Modifiye dünyasının sonlarını zorlayan, araba tutkunlarının gözdesi hâline gelen özel dizaynlar, bazen yasal savaşların da fitilini ateşleyebiliyor.
İranlı Modifiye Ustası Kourosh Mansory ve onun Mansory isimli body kit şirketi, Ferrari ile girdikleri hukuksal gayretle araba dünyasının gündemine oturdu.
Peki, bir modifiye şirketi ile lüks araba devi arasında nasıl bir çatışma yaşandı? Bu davanın perde arkasında neler var?
Kourosh Mansory, araba modifikasyonu dünyasında ismini duyuran bir isim.
İranlı Modifiyeci Kourosh Mansory tarafından 1989’da kurulan, Almanya merkezli lüks modifikasyon firması Mansory, arabalara yaptığı cesur ve göz alıcı tasarımlarla tanınıyor.
Ferrari, Audi, Lamborghini, Bugatti, Rolls-Royce ve Bentley markaların arabalarına özel body kit’ler üreten firma, dizaynlarıyla araba tutkunları arasında büyük ilgi görse de bu dizaynlar kimi markaların hoşuna gitmiyor.
Ferrari, dizaynlarının ve logosunun korunması konusunda epey hassas.
Şirket, Mansory’nin ürettiği body kit’lerin Ferrari’nin yepyeni dizaynlarını bozduğunu ve markanın prestijini zedelediğini iddia ederek dava süreci başlatmıştı. XX Siracusa gövde kiti nedeniyle Mansory’ye dava açtı ve Avrupa Birliği Adalet Divanı’nda telif hakkı ihlali tezleriyle davayı kazandı.
Ferrari, Siracusa’nın kendi kendi FXX-K’sine çok benzediği için bu davayı açmıştı. Üstelik araç, sınırlı sayıda satılmış ve sadece pistlere özel yapılmıştı.
Mahkeme ise “Bir ürünün tam dizaynının, örneğin bir aracın görünümünün kamuya açıklanması, vakitte o ürünün bir modülünün dizaynının, örneğin o aracın gövde yapısının makul elemanlarının görünümünün kamuya açıklanmasını da gerektirir lakin bu son tasarım, o dizaynın sunulduğu anda açıkça tanımlanabilir olmalıdır.” diyerek davada Ferrari’nin haklı olduğunu söyledi lakin Mansory sitesine baktığımızda eseri hâlâ görebiliyoruz yani araç piyasadan çekilmedi.
Bu dava, araba dünyasında büyük yankı uyandırdı.
Bir yanda modifikasyonun yaratıcılık ve özgürlük olduğunu savunanlar, diğer yanda marka bedelinin korunması gerektiğini düşünenler var.
Ferrari’nin bu adımı, diğer lüks araba markalarının da aynı davalar açabileceği yönünde spekülasyonlara neden oldu.

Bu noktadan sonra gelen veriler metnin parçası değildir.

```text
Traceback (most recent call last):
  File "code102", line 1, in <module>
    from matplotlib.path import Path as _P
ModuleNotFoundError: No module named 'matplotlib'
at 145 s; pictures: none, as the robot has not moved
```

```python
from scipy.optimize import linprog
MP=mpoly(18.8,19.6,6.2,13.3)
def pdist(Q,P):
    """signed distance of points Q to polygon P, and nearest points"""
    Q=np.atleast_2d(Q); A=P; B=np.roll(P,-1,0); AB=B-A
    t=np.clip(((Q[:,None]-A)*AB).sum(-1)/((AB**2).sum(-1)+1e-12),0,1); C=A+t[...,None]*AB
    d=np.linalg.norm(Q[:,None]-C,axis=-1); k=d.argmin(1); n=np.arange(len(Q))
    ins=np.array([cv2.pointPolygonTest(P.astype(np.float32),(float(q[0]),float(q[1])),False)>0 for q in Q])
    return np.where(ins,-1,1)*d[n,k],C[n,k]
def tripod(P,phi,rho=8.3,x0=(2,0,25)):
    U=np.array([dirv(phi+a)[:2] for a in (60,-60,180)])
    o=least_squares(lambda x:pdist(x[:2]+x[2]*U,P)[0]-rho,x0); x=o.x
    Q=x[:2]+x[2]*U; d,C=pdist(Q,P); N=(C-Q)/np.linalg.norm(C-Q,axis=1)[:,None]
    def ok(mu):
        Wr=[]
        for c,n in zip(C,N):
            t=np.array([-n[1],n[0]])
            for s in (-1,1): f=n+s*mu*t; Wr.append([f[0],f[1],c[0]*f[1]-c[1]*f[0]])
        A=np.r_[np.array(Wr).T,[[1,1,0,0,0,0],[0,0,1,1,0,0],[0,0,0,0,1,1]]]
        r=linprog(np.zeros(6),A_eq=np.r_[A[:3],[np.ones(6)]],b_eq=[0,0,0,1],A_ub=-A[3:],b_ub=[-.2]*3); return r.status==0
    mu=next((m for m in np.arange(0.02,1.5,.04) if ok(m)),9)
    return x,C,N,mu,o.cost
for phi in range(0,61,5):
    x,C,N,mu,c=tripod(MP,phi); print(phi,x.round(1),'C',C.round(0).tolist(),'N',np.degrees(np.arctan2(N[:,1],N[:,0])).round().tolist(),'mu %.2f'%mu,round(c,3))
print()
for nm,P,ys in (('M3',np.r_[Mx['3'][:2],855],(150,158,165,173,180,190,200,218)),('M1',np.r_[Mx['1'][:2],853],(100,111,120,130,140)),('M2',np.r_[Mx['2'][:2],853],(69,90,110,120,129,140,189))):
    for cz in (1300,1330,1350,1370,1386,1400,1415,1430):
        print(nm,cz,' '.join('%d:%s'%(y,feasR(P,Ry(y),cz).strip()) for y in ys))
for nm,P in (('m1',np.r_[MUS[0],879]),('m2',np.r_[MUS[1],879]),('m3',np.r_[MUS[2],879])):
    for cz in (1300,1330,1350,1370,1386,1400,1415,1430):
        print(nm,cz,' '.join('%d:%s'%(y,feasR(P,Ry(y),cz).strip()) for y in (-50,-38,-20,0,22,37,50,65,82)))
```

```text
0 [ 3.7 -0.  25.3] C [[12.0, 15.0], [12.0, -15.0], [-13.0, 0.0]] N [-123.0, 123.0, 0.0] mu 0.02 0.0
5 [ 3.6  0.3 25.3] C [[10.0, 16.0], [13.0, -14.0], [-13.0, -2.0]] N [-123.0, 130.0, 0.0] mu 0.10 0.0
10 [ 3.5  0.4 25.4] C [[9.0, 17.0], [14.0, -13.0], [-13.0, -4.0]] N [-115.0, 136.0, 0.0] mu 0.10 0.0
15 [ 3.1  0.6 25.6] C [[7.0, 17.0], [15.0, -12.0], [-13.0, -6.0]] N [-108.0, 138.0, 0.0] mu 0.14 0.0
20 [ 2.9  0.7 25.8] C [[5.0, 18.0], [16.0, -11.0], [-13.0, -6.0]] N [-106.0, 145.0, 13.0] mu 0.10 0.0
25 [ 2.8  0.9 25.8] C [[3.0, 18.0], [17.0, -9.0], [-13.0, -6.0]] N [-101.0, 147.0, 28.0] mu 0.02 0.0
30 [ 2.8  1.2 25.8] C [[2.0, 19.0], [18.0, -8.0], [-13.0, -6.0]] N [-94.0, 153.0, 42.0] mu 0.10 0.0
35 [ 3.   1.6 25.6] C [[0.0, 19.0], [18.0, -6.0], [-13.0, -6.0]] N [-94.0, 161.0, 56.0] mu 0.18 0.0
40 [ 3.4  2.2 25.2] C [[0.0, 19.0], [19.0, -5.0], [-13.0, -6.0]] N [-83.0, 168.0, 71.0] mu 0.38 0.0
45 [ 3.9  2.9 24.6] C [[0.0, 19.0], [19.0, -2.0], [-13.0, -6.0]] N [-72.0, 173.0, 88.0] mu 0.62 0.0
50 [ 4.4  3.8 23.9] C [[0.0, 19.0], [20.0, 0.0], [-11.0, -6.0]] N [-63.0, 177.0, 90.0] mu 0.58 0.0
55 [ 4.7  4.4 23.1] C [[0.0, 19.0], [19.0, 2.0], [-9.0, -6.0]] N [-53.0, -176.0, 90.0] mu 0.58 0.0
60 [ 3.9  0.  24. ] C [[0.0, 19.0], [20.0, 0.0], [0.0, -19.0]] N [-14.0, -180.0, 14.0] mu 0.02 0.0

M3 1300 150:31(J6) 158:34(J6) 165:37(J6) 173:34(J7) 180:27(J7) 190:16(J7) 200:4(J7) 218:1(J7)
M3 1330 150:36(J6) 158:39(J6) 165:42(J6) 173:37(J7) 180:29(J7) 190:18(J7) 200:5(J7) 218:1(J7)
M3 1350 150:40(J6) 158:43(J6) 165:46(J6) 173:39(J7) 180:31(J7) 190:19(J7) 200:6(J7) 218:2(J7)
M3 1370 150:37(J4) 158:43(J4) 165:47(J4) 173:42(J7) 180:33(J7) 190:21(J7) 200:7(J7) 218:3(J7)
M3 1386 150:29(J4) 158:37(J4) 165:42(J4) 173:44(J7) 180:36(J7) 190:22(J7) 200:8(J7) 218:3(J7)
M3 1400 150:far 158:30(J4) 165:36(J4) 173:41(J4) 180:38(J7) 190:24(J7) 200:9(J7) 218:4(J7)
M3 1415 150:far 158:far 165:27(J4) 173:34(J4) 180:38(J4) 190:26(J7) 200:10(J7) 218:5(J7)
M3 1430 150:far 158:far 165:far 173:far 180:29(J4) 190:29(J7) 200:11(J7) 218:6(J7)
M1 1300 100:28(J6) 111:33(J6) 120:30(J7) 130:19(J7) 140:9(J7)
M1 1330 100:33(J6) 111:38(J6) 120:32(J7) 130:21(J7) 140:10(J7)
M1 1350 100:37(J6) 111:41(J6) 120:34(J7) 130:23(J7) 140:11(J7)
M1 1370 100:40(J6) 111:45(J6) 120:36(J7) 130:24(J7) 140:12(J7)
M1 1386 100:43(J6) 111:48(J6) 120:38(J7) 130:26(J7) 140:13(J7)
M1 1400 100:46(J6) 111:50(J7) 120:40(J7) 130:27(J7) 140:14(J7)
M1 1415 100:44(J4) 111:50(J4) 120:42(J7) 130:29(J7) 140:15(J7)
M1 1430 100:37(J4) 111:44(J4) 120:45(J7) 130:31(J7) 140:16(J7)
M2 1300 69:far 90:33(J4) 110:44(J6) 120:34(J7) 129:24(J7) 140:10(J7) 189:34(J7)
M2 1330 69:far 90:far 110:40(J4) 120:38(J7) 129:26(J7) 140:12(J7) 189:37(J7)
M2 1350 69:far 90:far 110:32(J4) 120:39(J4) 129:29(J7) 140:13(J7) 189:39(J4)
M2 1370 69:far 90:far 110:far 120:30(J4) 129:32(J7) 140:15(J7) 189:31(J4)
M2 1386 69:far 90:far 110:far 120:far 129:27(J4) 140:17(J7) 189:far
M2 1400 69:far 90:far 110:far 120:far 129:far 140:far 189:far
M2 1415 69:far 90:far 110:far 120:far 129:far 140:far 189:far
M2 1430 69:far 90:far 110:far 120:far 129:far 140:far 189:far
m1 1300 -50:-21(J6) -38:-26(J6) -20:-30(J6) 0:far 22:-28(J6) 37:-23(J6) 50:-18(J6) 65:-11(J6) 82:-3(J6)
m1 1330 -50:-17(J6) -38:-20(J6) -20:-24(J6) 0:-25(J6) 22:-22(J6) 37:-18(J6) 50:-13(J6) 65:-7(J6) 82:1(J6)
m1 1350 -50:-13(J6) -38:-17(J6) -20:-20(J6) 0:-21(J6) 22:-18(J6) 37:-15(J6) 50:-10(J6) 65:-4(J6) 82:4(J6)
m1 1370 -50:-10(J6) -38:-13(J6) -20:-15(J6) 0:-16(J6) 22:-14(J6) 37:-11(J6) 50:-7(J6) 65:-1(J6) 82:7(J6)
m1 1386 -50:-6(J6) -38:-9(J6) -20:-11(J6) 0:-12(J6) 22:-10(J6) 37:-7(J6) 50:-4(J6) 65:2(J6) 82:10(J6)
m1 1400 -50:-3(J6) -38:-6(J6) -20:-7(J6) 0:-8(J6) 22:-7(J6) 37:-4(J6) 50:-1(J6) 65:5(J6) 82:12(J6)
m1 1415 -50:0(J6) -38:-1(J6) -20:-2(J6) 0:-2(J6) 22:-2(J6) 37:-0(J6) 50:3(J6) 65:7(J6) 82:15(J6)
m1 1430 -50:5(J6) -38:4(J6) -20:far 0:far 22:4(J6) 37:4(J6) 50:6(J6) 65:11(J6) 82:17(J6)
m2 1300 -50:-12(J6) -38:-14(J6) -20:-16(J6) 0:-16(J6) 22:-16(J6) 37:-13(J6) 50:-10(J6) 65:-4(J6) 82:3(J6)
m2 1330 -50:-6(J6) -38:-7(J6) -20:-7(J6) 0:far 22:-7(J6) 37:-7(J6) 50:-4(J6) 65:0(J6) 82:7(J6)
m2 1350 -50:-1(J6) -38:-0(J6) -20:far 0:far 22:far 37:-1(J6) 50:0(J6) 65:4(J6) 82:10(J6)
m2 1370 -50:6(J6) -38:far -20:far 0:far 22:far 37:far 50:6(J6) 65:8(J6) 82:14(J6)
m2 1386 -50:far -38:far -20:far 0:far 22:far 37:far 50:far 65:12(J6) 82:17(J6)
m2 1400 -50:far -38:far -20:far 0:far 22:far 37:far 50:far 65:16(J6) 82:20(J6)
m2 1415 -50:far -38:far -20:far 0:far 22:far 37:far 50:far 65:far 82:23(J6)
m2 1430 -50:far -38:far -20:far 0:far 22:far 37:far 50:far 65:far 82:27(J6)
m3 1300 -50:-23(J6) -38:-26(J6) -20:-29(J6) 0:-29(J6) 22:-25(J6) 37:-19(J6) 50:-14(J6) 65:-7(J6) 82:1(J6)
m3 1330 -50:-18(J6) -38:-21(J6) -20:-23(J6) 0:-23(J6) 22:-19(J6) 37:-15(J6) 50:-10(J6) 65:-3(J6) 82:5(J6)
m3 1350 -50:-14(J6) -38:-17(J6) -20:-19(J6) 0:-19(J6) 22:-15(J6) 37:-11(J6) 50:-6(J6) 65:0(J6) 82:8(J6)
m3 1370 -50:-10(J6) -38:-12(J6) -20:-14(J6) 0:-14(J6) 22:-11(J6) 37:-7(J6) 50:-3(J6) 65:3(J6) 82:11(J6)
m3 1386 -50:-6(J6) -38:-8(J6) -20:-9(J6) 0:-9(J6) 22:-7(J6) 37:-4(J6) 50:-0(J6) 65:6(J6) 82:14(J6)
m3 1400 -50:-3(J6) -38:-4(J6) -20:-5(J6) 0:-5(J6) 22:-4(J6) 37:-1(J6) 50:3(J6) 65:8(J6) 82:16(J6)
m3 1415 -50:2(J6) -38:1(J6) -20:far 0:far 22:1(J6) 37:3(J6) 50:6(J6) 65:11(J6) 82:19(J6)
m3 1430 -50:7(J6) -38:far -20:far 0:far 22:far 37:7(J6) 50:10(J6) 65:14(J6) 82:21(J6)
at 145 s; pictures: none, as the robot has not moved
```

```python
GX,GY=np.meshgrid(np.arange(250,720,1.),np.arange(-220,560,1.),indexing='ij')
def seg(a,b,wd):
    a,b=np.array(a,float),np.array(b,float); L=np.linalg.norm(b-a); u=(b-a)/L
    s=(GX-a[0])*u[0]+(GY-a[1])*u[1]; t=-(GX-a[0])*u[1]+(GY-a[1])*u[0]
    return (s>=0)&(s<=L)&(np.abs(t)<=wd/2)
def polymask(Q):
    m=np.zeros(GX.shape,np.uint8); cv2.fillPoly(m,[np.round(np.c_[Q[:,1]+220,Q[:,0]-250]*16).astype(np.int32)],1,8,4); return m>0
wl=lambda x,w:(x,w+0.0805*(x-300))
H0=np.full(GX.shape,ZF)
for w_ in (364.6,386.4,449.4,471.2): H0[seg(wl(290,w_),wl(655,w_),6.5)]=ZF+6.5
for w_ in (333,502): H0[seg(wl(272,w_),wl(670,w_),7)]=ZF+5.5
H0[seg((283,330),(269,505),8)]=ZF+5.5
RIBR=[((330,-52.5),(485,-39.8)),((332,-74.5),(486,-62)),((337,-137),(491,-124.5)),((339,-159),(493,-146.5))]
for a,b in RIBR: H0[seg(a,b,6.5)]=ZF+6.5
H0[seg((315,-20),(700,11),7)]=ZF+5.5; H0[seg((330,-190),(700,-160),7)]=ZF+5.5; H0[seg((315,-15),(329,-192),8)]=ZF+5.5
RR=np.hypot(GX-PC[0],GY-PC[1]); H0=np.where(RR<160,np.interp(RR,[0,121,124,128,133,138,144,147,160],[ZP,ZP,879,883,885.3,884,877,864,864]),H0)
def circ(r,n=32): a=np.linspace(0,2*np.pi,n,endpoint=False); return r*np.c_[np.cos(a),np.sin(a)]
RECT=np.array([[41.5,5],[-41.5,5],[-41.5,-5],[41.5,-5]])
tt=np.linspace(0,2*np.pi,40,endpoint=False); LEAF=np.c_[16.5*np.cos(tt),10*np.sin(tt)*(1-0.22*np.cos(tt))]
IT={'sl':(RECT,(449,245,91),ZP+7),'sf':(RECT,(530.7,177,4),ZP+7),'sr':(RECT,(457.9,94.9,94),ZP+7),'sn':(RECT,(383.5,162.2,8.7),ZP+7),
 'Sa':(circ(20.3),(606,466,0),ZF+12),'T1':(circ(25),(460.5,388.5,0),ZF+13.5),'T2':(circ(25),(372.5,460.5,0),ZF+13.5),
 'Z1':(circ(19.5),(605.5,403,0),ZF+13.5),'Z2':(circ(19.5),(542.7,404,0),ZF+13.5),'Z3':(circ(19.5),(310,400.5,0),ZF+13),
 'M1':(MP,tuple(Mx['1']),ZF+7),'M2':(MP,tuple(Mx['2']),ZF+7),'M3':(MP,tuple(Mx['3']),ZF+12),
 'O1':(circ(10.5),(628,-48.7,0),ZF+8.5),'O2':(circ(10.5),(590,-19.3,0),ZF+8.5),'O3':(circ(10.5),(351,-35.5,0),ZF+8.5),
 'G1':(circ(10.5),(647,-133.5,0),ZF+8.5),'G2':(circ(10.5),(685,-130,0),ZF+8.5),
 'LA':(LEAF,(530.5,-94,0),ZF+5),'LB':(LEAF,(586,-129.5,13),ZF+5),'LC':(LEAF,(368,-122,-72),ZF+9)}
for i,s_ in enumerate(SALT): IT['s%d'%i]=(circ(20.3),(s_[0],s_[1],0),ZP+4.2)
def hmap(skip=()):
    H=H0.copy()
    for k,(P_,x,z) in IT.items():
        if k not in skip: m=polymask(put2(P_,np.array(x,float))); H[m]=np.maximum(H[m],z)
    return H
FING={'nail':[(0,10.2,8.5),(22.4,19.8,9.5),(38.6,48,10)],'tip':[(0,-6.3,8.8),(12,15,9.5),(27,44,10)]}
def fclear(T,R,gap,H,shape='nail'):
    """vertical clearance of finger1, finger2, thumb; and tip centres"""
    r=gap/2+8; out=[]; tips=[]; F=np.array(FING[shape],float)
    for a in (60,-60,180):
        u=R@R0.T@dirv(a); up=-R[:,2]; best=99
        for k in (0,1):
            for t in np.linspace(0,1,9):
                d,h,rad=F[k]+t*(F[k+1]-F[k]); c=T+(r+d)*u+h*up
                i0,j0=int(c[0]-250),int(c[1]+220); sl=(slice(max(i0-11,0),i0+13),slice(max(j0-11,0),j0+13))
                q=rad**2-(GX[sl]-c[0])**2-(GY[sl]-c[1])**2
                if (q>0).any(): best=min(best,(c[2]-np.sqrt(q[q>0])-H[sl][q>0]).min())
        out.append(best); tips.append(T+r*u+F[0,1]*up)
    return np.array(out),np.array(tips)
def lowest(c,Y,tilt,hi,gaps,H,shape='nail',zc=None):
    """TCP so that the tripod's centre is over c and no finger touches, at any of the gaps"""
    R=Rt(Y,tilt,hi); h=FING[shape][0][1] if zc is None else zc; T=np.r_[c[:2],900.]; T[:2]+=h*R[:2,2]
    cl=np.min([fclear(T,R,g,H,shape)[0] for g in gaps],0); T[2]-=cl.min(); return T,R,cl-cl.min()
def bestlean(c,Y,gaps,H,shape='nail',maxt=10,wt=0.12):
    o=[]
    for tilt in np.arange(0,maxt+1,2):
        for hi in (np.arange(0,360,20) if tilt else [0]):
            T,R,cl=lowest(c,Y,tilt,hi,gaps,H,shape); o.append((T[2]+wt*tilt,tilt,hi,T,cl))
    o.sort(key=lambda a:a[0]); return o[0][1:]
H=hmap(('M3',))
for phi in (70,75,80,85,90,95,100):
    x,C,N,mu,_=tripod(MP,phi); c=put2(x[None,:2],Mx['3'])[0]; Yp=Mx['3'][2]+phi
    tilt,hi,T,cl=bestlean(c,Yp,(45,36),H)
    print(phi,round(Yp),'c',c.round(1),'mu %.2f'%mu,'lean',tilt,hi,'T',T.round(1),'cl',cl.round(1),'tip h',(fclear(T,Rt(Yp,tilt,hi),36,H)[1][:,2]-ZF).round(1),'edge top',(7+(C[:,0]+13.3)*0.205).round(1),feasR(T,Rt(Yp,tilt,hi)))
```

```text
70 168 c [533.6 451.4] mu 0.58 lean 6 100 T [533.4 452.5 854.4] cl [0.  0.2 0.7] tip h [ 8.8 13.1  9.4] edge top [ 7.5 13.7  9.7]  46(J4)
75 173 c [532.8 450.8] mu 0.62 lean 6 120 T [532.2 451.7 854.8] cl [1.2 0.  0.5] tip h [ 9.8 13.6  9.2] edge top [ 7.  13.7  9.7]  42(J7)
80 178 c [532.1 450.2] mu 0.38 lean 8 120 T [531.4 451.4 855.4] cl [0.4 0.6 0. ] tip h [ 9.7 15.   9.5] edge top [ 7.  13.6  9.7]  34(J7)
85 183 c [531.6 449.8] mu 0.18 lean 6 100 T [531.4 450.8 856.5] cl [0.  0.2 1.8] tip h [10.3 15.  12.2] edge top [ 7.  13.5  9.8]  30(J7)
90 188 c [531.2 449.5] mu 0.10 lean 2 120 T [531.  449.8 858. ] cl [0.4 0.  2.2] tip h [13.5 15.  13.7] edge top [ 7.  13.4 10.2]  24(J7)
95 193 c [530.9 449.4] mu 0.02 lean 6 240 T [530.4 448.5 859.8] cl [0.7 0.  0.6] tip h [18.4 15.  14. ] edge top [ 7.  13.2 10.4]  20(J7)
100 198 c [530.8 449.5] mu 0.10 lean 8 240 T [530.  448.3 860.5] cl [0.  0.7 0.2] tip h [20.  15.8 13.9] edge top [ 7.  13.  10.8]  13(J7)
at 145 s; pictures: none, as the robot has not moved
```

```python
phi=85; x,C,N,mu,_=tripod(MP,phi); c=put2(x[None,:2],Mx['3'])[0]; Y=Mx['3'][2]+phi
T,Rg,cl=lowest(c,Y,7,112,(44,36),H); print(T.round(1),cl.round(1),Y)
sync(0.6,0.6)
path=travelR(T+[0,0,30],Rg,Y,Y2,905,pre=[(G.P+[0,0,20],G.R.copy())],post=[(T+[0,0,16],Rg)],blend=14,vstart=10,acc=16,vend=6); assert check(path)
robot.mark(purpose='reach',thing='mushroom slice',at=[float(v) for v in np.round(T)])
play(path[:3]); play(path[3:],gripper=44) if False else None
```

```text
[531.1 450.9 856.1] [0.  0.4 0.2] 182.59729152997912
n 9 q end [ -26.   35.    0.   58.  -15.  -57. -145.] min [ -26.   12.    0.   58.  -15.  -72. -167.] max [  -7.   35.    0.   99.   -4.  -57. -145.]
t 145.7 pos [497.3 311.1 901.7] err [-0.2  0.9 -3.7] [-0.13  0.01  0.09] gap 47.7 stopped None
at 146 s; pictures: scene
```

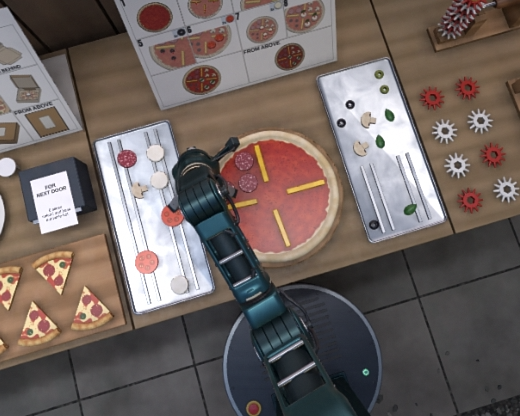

Öte yandan modifiye tutkunları, Mansory’nin arkasında durarak buna davaların yaratıcılığı engelleyebileceğini savunuyor.
Sonuç olarak Kourosh Mansory ve Ferrari arasındaki bu dava, araba dünyasında marka hakları ile yaratıcılık arasındaki ince çizgiyi sorgulatan bir örnek.
Ancak Mansory’in modifiye dünyasında tek marka olmadığını ve bu rekabetlerin çoğu zaman süreceği de ortada.
Peki sizce, buna davalar yaratıcılığı hudutlar mı yoksa markaların haklarını korumak için gerekli mi? Tartışmaya açık bir konu!